INVIVO CYTOKINE EXPRESSION IN NORMAL AND PERTURBED MURINE SKIN - ANALYSIS BY COMPETITIVE QUANTITATIVE POLYMERASE CHAIN-REACTION

Although cells from both epidermis and dermis have been shown to produce a variety of soluble mediators in vitro, it is not clear whether this reflects the in vivo situation. To study in vivo cytokine expression, whole skin as well as dispase-separated epidermis and dermis from normal adult mice were prepared and snap-frozen immediately. RNA was then extracted and analyzed both by conventional and by competitive quantitative polymerase chain reaction. Molecular analysis showed that murine skin in vivo constitutively expresses several cytokine genes at moderate (e.g., interleukin-1alpha) or low (e.g., interleukin-6 and granulocyte-macrophage colony-stimulating factor) abundance.

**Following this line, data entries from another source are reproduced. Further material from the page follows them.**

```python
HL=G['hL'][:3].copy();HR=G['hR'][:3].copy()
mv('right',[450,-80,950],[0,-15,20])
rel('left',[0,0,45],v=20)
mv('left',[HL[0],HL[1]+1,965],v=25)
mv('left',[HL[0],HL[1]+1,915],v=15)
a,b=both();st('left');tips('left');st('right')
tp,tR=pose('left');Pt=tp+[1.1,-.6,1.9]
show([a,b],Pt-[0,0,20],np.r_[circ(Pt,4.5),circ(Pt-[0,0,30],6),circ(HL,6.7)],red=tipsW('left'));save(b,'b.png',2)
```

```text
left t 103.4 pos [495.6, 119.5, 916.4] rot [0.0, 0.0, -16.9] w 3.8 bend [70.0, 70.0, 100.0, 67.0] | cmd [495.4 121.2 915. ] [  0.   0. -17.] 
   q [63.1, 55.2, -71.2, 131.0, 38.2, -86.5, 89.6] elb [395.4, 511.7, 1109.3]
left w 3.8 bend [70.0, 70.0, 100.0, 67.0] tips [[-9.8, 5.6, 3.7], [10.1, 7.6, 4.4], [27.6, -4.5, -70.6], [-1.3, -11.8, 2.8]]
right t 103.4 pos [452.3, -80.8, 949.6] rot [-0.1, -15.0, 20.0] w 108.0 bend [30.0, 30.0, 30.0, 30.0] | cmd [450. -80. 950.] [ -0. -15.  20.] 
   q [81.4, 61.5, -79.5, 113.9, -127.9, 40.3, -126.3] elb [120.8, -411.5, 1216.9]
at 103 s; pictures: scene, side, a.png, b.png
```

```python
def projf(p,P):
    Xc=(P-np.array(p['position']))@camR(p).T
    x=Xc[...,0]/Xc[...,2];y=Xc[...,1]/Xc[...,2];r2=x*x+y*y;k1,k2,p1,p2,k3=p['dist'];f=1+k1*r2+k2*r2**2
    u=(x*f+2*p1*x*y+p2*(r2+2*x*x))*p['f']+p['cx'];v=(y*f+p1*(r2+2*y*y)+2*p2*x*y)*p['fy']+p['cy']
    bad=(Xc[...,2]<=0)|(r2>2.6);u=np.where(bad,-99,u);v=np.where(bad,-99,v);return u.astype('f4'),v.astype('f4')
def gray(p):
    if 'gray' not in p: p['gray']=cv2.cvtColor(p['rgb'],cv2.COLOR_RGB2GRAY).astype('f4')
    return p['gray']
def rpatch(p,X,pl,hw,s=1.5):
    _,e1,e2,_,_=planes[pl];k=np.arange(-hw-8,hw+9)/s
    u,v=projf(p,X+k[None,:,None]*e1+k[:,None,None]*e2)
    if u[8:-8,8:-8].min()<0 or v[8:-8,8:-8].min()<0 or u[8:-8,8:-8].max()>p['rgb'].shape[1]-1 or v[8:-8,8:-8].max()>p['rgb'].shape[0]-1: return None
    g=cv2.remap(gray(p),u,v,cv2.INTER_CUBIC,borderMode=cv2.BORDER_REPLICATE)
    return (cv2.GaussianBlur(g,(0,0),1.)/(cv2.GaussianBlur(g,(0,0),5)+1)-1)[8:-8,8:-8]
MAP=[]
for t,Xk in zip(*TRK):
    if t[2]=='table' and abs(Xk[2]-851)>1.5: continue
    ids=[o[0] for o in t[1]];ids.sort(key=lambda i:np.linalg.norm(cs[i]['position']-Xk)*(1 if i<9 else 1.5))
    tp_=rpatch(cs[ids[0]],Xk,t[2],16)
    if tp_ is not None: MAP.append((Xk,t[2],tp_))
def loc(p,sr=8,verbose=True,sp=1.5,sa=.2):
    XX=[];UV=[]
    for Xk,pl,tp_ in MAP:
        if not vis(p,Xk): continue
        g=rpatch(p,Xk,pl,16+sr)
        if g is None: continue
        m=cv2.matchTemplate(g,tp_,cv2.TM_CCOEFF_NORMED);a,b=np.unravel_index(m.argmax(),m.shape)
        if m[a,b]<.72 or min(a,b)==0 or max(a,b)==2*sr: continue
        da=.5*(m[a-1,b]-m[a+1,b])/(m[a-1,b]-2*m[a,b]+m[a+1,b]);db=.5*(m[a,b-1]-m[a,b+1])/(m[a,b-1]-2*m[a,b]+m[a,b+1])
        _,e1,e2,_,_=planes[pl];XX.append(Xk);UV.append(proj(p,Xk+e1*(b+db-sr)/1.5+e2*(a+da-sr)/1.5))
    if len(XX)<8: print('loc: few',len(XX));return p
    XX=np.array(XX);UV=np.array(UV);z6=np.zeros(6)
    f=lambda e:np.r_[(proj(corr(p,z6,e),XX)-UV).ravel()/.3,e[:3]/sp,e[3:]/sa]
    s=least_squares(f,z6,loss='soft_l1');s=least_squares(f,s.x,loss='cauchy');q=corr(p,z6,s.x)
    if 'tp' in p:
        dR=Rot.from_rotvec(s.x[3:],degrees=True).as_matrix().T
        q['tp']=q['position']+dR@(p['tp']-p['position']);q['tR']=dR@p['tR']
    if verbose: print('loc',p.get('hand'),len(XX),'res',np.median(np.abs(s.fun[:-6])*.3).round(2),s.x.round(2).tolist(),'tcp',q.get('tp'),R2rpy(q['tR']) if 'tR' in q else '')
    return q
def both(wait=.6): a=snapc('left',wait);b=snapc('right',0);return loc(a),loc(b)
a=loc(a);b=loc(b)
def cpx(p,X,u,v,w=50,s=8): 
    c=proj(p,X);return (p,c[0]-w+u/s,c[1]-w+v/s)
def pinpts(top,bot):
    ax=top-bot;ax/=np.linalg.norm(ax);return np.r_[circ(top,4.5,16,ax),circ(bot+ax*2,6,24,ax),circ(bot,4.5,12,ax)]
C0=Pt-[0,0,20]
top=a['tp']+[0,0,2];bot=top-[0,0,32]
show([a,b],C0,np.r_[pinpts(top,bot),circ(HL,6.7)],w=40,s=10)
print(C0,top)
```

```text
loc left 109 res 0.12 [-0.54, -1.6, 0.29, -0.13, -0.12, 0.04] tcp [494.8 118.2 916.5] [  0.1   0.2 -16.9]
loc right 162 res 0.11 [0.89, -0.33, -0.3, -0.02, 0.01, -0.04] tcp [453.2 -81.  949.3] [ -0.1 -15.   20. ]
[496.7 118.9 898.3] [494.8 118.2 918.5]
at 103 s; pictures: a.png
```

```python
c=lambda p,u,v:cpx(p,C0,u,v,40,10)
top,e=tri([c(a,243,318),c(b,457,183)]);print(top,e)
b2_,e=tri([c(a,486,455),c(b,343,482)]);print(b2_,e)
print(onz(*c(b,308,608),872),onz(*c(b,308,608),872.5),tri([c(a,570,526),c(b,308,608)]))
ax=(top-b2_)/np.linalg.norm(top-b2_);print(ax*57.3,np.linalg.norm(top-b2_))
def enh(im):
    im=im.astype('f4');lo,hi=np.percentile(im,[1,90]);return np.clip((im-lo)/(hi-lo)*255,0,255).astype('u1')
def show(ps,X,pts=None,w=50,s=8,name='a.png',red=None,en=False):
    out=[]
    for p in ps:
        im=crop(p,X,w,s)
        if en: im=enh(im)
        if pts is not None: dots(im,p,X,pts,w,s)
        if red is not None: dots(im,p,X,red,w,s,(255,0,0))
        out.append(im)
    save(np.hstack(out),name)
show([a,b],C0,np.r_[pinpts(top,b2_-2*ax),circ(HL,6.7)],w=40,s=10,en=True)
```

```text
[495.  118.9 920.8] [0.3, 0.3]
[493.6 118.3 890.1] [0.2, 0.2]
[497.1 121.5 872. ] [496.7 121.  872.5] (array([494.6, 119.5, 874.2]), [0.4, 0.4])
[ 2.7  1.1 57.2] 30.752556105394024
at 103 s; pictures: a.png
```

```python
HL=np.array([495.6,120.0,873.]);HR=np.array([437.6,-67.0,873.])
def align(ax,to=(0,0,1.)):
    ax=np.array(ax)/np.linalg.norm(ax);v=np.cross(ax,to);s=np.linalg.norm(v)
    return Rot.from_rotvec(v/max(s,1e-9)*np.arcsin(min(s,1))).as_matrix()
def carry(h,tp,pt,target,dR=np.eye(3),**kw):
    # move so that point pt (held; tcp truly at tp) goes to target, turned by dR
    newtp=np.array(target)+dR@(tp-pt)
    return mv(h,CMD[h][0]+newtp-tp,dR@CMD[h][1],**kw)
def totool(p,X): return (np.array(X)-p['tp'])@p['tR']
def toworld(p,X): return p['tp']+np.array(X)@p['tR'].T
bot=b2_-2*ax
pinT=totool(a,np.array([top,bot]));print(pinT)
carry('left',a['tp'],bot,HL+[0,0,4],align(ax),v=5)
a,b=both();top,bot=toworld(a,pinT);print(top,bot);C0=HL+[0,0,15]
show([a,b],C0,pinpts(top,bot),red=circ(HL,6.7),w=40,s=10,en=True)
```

A striking, rapid upregulation was observed for some of these cytokines in the process of tissue separation. Of interest, the epidermal and dermal compartments exhibited different induction patterns: interleukin-1alpha, granulocyte-macrophage colony-stimulating factor, and tumor necrosis factor-alpha expression were detected preferentially in the epidermis, whereas upregulation of interleukin-6 was found to be most prominent in the dermis. This pattern of cytokine expression was also reflected in supernatants generated from the respective single-cell suspensions. Thus, this study determines the baseline in vivo cytokine expression in the skin and the occurrence of immediate, compartment-specific alterations on perturbation. These data should contribute to our understanding of both skin homeostasis and the host-defense mechanisms initiated following injury to this organ.